The purpose of a landscan is to show a section of ground with a minimum of intervention, to allow the place itself to be the object of attention. No edits, limited camera movement, a fixed focal length, no vibration or sudden moves; just let the camera roll over the landscape at an oblique angle, following a scripted path through the terrain, like a vacuum cleaner sucking up the sights.
But its not about the technical means of capturing. Its about the selection and presentation of a place. The site needs to be of sufficient scale, complexity, and import to warrant and support the attention. The view is not a meandering in a scenic landscape, it is a picture of a site, a portrait of a subject, one of such a large scale, that it can only be shown in a lengthy durational cross-section.
Though the place may or may not be familiar to viewers, the view of the site from a low altitude oblique, using the great detail now available through high definition video, and with the rock-solid stabilization of the gyro, makes it seem new, even though it has been there all along. The point of view of the landscan can be compelling, even shocking, as well as mesmerizing, alienating, and hyperreal.
People, certainly, are accustomed to aerial video, but normally viewed in short shots, and as part of an edited documentary, or film.
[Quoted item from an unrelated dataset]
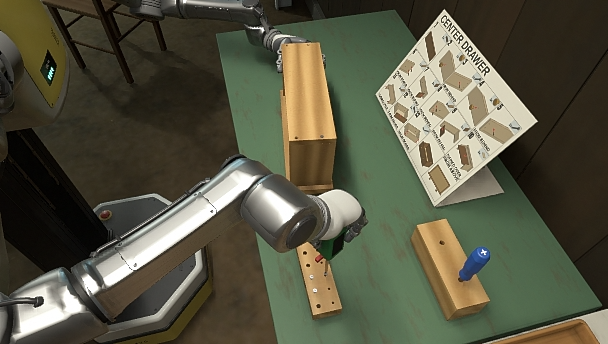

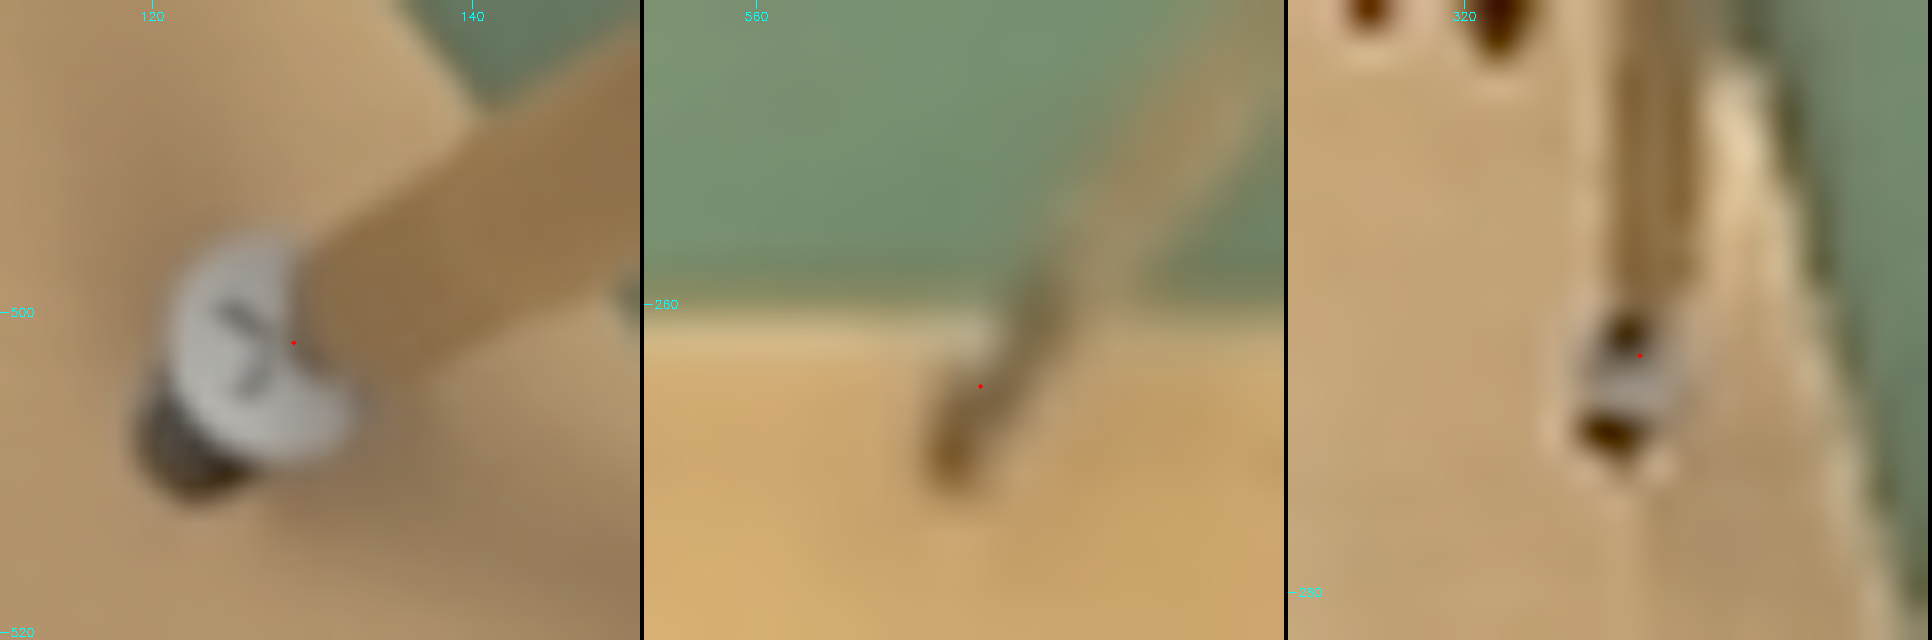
The landscan is new, because it is one shot, a scan, which continues for as long as possible, until the subject runs out. The longer the shot the better, at least ten minutes seems about right – enough so that people can sit down and watch it. Photography and place merge: the land itself becomes like a strip of film, unwinding its story.
Sound completes the cinematic experience. A landscan needs just enough sound to fill the void, and provide an atmosphere. A sort of room tone for space. If one were to record the actual live sound present when making the landscan, the noise would be wind noise on the microphone and loud helicopter chop. If it were recorded on the ground, it would have to be of a fixed point, not reflective of the kinetics of the scene. So it has to be made up, adding a layer of artifice. But if the sound is right, its artifice melts into the scene, making it seem like an inevitable byproduct of the view.
The landscan shown at the New Topographics show was shown in tandem with a previous one, the Houston Petrochemical Corridor. Side by side, these views represented upstream: the source of oil from the ground, and downstream: the processing of the oil into fuels and plastics that make up our world. The audio bringing them together was constructed by the musicologist and sound designer George Budd. Videography was by Ron Chapple of Aerial Filmworks.